UXarray#

UXarray is a Python package that was created to support scalable data analysis and visualization functionality on high-resolution unstructured grids. It is built around the UGRID conventions and provides Xarray-styled functionality for working directly with unstructured grids.
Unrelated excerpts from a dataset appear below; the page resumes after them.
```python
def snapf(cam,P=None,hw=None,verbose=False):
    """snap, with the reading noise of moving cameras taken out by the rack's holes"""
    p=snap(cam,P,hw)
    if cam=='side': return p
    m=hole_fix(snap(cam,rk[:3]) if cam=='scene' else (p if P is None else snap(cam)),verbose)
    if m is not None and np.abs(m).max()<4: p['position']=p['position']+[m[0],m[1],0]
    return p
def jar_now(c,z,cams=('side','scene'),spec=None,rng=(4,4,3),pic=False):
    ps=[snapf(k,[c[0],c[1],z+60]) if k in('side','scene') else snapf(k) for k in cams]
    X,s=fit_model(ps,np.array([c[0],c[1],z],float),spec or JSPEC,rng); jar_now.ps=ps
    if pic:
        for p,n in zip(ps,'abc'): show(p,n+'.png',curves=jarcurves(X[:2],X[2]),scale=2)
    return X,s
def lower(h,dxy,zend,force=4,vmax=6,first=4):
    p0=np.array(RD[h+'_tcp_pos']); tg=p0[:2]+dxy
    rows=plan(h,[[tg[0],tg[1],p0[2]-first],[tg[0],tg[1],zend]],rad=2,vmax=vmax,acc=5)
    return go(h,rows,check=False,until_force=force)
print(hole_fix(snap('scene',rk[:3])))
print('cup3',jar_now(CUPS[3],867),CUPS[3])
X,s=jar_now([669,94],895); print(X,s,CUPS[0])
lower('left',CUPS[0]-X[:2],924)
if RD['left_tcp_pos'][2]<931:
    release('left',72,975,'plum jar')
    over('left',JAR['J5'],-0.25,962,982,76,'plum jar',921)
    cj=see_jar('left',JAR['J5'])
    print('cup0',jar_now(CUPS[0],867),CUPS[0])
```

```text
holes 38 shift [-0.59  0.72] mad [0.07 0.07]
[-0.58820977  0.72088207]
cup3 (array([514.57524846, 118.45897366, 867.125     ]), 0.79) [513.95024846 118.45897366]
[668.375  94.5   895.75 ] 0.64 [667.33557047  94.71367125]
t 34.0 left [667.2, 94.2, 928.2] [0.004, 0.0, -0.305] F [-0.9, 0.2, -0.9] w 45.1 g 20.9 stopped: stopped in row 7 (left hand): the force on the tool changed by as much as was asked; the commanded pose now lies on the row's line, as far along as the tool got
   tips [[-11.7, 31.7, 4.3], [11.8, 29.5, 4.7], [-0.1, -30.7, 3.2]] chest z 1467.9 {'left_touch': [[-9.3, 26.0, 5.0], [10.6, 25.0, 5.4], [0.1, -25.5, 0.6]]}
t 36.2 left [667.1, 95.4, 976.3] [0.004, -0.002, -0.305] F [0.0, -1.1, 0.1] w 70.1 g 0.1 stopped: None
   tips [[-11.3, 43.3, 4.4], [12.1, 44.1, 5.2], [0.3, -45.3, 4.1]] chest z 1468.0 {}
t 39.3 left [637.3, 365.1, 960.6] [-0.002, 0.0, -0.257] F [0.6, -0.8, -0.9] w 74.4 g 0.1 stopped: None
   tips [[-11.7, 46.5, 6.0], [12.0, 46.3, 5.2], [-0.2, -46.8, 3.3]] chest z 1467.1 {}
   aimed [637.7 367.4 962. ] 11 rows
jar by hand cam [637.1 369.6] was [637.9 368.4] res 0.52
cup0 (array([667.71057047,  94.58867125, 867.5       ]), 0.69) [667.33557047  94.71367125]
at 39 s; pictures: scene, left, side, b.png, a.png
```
UXarray is the product of a collaborative effort between Project Raijin, funded by an NSF EarthCube award between NSF NCAR and The Pennsylvania State University, and the SEATS project, funded by DOE.

Learning Goals#

With this notebook, we aim to:

  1. Clarify why UXarray can be useful

  2. Provide self-learning resources about UXarray

  3. How to access UXarray?

  4. Give you a sense of how simple I/O and visualization with UXarray can be


1. Why UXarray?#

UXarray can simplify your workflows with unstructured grids because it:

  • Enables significant data analysis and visualization functionality to be executed directly on unstructured grids

  • Adheres to the UGRID specifications for compatibility across a variety of mesh formats

  • Provides a single interface for supporting a variety of unstructured grid formats including UGRID, MPAS, SCRIP, and Exodus

  • Inherits from Xarray, providing simplified data using familiar (Xarray-like) data structures and operations

  • Brings standardization to unstructured mesh support for climate data analysis and visualization

  • Builds on optimized data structures and algorithms for handling large and complex unstructured datasets

  • Supports enhanced interoperability and community collaboration


2. UXarray Resources#

The following are some UXarray resources that you can leverage to further learn about UXarray, get started with it, see demonstrations of its analysis and visualization capabilities, and learn how to contribute to it:

UXarray Documentation Website#

The UXarray documentation website is the to-go place for you to access fundamental information about the tool such as:

UXArray’s Project Pythia Cookbook#

This cookbook is a comprehensive showcase of workflows & techniques for visualizing Unstructured Grids using UXarray with its several notebooks.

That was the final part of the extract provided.